There’s hardly anything more unpleasant than having trouble sleeping night after night. Tossing and turning, waking up exhausted — it’s a miserable thing.
Our bodies need sleep. Studies have shown that sleep deprivation is quite harmful to the body, and after only a little while without sleep, symptoms like headaches, dizziness, confusion, and even hallucinations can develop.
When someone has constant trouble falling asleep or staying asleep, that disorder is called insomnia. Some sufferers of insomnia wake up frequently during the night and have trouble going back to sleep. Others can’t fall asleep when they first go to bed. They wake up in the morning feeling tired.
Some insomnia is caused by other health conditions, such as heartburn, medications, depression, asthma or other breathing problems, or chronic pain. But some insomnia doesn’t seem to have a cause, making the problem hard to address.
Some people find that insomnia comes and goes, with good nights interspersed with bad. Others struggle with it for extended periods of time.

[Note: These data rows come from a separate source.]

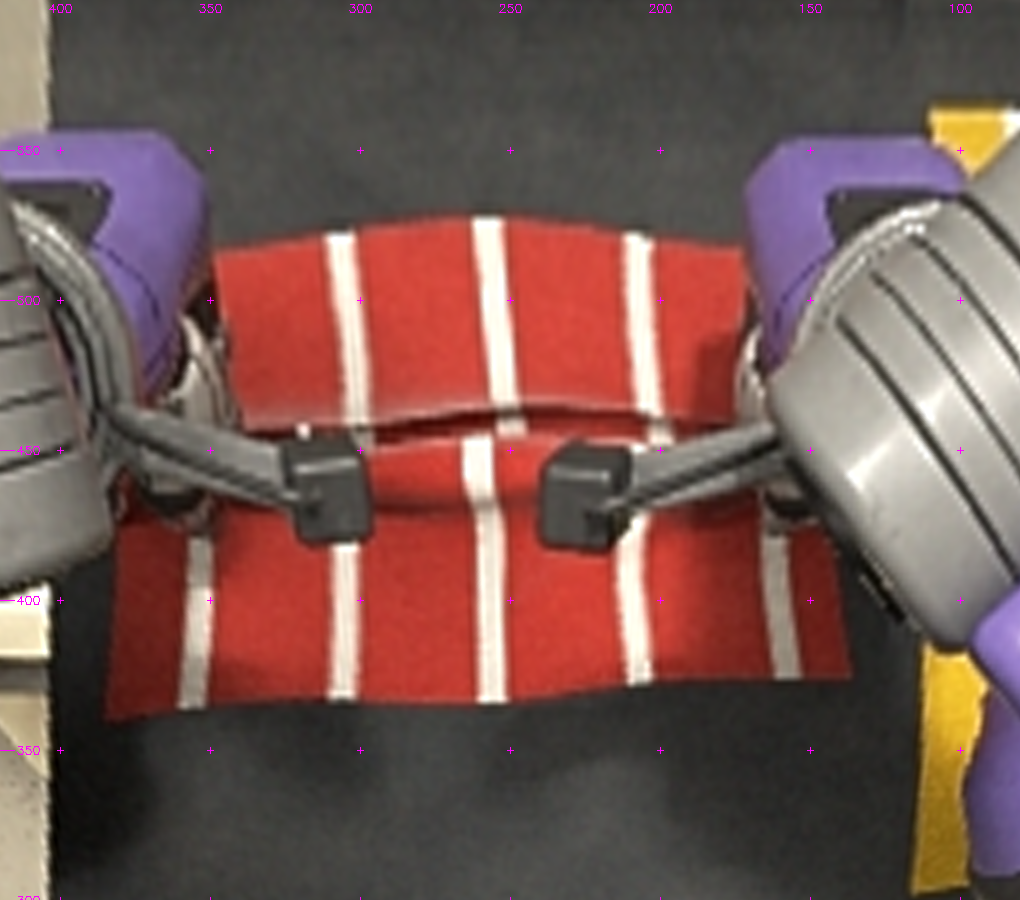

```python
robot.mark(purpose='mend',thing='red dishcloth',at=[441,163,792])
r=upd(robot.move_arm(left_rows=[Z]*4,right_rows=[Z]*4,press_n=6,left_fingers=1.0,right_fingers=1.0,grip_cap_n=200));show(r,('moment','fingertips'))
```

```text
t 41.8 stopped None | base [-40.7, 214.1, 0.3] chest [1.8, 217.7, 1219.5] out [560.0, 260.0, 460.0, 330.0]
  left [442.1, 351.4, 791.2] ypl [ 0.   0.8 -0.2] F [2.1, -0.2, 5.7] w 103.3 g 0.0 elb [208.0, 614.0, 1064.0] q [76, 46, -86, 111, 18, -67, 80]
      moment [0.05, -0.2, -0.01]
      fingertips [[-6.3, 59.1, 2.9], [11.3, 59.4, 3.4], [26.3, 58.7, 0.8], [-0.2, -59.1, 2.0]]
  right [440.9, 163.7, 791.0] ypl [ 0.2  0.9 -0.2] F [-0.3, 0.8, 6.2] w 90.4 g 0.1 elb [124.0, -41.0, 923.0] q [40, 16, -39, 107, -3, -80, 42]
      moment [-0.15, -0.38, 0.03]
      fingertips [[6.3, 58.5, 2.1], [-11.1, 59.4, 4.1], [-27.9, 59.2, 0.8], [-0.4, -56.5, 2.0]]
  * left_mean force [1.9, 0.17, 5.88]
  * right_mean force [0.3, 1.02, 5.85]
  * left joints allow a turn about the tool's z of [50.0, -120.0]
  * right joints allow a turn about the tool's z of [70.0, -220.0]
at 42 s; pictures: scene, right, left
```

Here are a few tips for managing insomnia:
If you smoke, try to stop, at least in the evening, and avoid alcohol and caffeine as well. Nicotine, alcohol, and caffeine all act as stimulants on your nervous system, and might be keeping you awake.
You may have heard if you can’t sleep, you should get up instead of tossing and turning. But this may not actually be true. Lying in bed is a cue to your body that it’s time to sleep, and even if you aren’t asleep, your body is getting some rest. If you do get up, keep the lights low and do something quiet, such as reading. Studies show that bright lights can trigger the body to produce adrenaline, a natural stimulant—and the last thing you need if you’re trying to fall asleep.
Don’t eat a heavy meal late in the evening. A light snack may be a good idea, though, and may even help you stay asleep longer.
You may feel reluctant to use sleeping medication, but doing so can help reset your sleeping cycle and get your body accustomed to falling asleep at the right time. There are several types of medication available, either by prescription or over-the-counter. If one medication doesn’t work for you, another may.
Be careful about naps. If you haven’t slept well the night before, the desire to nap may be almost irresistible. But giving in to that urge may prolong the cycle of poor sleeping. Hopefully, if you can manage to stay awake until your normal bedtime, sleep will come more easily and you can get re-regulated. Some sleep doctors help correct insomnia by keeping their patients awake for long periods. To a certain extent, you can try this for yourself.
If none of these tips help you get the rest you need, then the insomnia might be indicative of a more serious problem. Be sure to consult your physician if you think that this might be the case.